Нагой сглотнул и подумал, что ослышался.
-Государь, - жалким, дрожащим голосом сказал он, -но ведь сговорена она, ты ж сам вчера...
-А ты мне не напоминай, Федька, что вчера было,- тихо, зловеще сказал царь, - у меня разум
в голове есть еще, помню я. Ну? – он поднял бровь.
-Если Ивану Ивановичу, великий государь, - робко попытался сказать боярин.
Царь рассмеялся – ровно заскрежетало ржавое железо.
-А чем я тебе плох зять? – задумчиво, склонив голову, спросил царь. «Марья твоя на престол
сядет, повенчаемся с ней, как положено, корону цариц московских наденет. Ну а вотчины
там, почести, - это все будет, не беспокойся, Федор Федорович, тестя своего не обижу, и
семью его тоже».
-А боярин Вельяминов как же? – кусая губы, спросил Нагой.
-А за Матвея Федоровича ты не волнуйся, - ласково успокоил его царь, - он у меня слуга
преданный и друг первейший, с ним мы всегда договоримся. В конце концов, - Иван
Васильевич вдруг, будто вспомнив что-то, рассмеялся, - и ему более сорока уже, и мне тако
же, - человек я взрослый, разумный.
-Дак, может, батюшка-царь, повенчаетесь сначала..., - было начал боярин, но вздрогнул –
Иван Васильевич схватил его жесткими пальцами за руку – больно.

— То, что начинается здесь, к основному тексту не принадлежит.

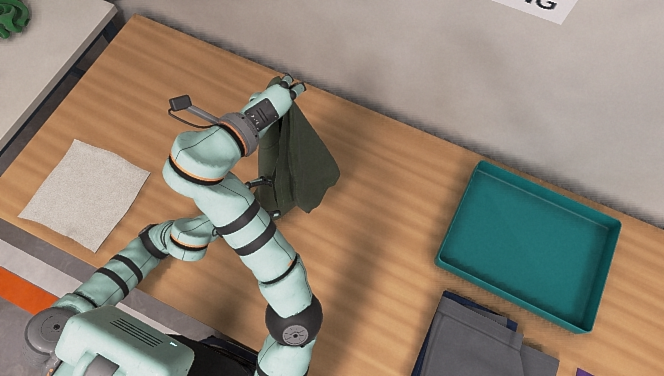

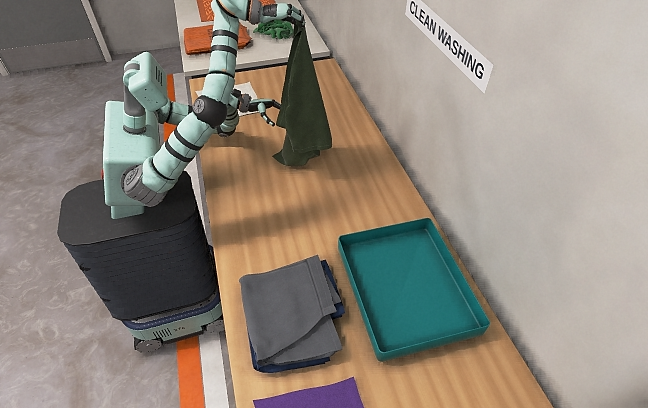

-Слушай меня, Федька, и запоминай, - сказал он, наклонившись над окольничим, - я сейчас
уеду, и чтобы Марья опосля обедни у меня в палатах была. Не будет ее – ты со своими
сынами на кол сядешь, а жене твоей у Троицкой церкви завтра ноздри вырвут и язык урежут,
тако же и Марье, и сгниют они в тюрьме монастырской.
-И не вздумай бегать, - от меня еще никто не убегал, - царь вдруг на мгновение помрачнел.
«Понял?» - спросил он окольничего, и, увидев ужас в его глазах, рассмеялся: «Вижу, понял.